Pay-per-click advertising is a form of online marketing where a user clicks on advertisements on web pages that include links to transport the user to the business's website. The business then pays the website or search engine a fee according to the number of consumers who click on the advertisement and visit the website. Pay-per-click fraud occurs when a person, automated script, or computer program imitates a legitimate user of a web browser clicking on an advertisement, for the purpose of generating a charge per click without having actual interest in the link's target. Individuals or businesses may engage in pay-per-click fraud to increase costs for competitors and deplete their advertising budget. Pay-per-click fraud is costing online advertisers about $800 million, with an additional $500 million, that online advertisers are no longer spending on pay-per-click.
Pay-per-click fees are a primary source of revenue for search engines such as Google and Yahoo. These search engines may even further fraud by allowing illegitimate clicks on advertisements on their respective websites. Further, search engines have refused to release the necessary information, for example due to alleged privacy reasons, wherein victims, claimants, and regulators have been unable to detect the nature and extent of the fraudulent transactions.
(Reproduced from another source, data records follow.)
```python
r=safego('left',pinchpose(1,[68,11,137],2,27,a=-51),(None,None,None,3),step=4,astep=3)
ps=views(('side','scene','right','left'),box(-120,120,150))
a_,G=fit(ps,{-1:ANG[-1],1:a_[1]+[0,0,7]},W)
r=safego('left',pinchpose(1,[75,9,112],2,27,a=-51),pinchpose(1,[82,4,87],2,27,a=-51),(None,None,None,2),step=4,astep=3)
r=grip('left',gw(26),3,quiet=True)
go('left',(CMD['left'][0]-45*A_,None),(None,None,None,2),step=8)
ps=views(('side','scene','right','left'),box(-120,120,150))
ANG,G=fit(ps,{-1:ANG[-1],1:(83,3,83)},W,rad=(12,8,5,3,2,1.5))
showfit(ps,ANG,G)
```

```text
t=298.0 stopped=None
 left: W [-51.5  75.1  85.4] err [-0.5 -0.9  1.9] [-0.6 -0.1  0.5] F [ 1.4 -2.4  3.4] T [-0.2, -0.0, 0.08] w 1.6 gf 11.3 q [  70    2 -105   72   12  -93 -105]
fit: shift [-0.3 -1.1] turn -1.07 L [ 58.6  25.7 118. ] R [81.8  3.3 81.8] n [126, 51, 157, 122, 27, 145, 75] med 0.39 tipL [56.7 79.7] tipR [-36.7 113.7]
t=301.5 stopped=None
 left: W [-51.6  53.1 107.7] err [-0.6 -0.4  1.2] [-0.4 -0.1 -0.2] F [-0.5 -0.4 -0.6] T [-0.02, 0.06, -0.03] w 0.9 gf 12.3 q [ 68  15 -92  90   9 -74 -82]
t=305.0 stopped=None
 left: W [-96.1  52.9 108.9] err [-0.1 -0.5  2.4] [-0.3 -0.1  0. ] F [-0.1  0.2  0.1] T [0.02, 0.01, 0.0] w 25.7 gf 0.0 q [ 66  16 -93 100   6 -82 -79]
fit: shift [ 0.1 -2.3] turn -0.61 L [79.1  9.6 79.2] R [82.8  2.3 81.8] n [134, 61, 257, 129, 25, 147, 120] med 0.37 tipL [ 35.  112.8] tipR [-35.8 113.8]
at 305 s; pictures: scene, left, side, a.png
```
A representative from Yahoo commented that the search engine is confident in its ability to recognize fraudulent clicks and adjust billing to its online advertisers accordingly. Search engines have engaged in lengthy litigation over the issue of fraudulent clicks and the damages companies suffer towards online advertising costs. In 2006, Yahoo reached a settlement agreement with Checkmate Strategic Group requiring Yahoo to pay $5 million in legal fees and to review prior complaints of click fraud. In Lane's Gifts & Collectibles v. Yahoo! Inc., et al., co-defendant Google agreed to a $90 million settlement fund in a class-action lawsuit. The lawsuit alleged that Google, inter alia, had conspired with its advertising partners to conceal the magnitude of click fraud to avoid making refunds.